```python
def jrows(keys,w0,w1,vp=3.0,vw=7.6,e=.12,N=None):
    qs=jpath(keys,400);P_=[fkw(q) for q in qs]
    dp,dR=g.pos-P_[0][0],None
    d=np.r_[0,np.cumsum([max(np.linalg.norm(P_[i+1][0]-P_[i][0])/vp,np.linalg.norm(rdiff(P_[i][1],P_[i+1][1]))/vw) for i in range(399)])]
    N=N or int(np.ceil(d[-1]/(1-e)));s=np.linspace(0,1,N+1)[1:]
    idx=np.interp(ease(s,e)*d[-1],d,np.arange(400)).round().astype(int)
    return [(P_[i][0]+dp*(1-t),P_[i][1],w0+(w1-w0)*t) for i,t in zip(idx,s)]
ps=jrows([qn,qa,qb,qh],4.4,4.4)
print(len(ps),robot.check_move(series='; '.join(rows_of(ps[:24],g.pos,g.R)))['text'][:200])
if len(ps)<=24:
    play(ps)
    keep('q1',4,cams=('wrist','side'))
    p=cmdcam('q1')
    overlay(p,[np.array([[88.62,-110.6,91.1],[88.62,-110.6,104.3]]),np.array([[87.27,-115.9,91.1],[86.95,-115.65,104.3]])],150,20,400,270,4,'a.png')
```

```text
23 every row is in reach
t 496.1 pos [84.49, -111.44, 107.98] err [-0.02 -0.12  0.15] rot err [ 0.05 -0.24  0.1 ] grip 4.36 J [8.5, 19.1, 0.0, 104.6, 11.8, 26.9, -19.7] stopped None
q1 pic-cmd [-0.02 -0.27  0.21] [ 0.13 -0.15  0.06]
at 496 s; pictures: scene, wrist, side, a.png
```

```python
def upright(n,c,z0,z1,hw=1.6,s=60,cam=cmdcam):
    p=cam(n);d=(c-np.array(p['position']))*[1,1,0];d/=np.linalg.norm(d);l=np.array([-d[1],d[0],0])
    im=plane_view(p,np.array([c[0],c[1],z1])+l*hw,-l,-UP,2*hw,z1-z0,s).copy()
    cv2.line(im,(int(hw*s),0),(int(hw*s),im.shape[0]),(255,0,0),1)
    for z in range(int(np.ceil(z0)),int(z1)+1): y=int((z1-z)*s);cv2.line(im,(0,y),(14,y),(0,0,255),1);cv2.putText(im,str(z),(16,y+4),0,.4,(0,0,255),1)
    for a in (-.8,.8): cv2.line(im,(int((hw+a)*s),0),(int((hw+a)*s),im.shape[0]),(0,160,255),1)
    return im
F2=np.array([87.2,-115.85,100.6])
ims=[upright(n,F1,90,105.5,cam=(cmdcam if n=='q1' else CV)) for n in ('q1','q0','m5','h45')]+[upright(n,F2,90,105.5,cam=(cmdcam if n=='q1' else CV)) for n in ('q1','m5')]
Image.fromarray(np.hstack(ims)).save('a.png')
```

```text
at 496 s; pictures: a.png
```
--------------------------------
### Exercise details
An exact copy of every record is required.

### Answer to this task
```python
def jrows(keys,w0,w1,vp=3.0,vw=7.6,e=.12,N=None):
    qs=jpath(keys,400);P_=[fkw(q) for q in qs]
    dp,dR=g.pos-P_[0][0],None
    d=np.r_[0,np.cumsum([max(np.linalg.norm(P_[i+1][0]-P_[i][0])/vp,np.linalg.norm(rdiff(P_[i][1],P_[i+1][1]))/vw) for i in range(399)])]
    N=N or int(np.ceil(d[-1]/(1-e)));s=np.linspace(0,1,N+1)[1:]
    idx=np.interp(ease(s,e)*d[-1],d,np.arange(400)).round().astype(int)
    return [(P_[i][0]+dp*(1-t),P_[i][1],w0+(w1-w0)*t) for i,t in zip(idx,s)]
ps=jrows([qn,qa,qb,qh],4.4,4.4)
print(len(ps),robot.check_move(series='; '.join(rows_of(ps[:24],g.pos,g.R)))['text'][:200])
if len(ps)<=24:
    play(ps)
    keep('q1',4,cams=('wrist','side'))
    p=cmdcam('q1')
    overlay(p,[np.array([[88.62,-110.6,91.1],[88.62,-110.6,104.3]]),np.array([[87.27,-115.9,91.1],[86.95,-115.65,104.3]])],150,20,400,270,4,'a.png')
```

```text
23 every row is in reach
t 496.1 pos [84.49, -111.44, 107.98] err [-0.02 -0.12  0.15] rot err [ 0.05 -0.24  0.1 ] grip 4.36 J [8.5, 19.1, 0.0, 104.6, 11.8, 26.9, -19.7] stopped None
q1 pic-cmd [-0.02 -0.27  0.21] [ 0.13 -0.15  0.06]
at 496 s; pictures: scene, wrist, side, a.png
```

```python
def upright(n,c,z0,z1,hw=1.6,s=60,cam=cmdcam):
    p=cam(n);d=(c-np.array(p['position']))*[1,1,0];d/=np.linalg.norm(d);l=np.array([-d[1],d[0],0])
    im=plane_view(p,np.array([c[0],c[1],z1])+l*hw,-l,-UP,2*hw,z1-z0,s).copy()
    cv2.line(im,(int(hw*s),0),(int(hw*s),im.shape[0]),(255,0,0),1)
    for z in range(int(np.ceil(z0)),int(z1)+1): y=int((z1-z)*s);cv2.line(im,(0,y),(14,y),(0,0,255),1);cv2.putText(im,str(z),(16,y+4),0,.4,(0,0,255),1)
    for a in (-.8,.8): cv2.line(im,(int((hw+a)*s),0),(int((hw+a)*s),im.shape[0]),(0,160,255),1)
    return im
F2=np.array([87.2,-115.85,100.6])
ims=[upright(n,F1,90,105.5,cam=(cmdcam if n=='q1' else CV)) for n in ('q1','q0','m5','h45')]+[upright(n,F2,90,105.5,cam=(cmdcam if n=='q1' else CV)) for n in ('q1','m5')]
Image.fromarray(np.hstack(ims)).save('a.png')
```

```text
at 496 s; pictures: a.png
```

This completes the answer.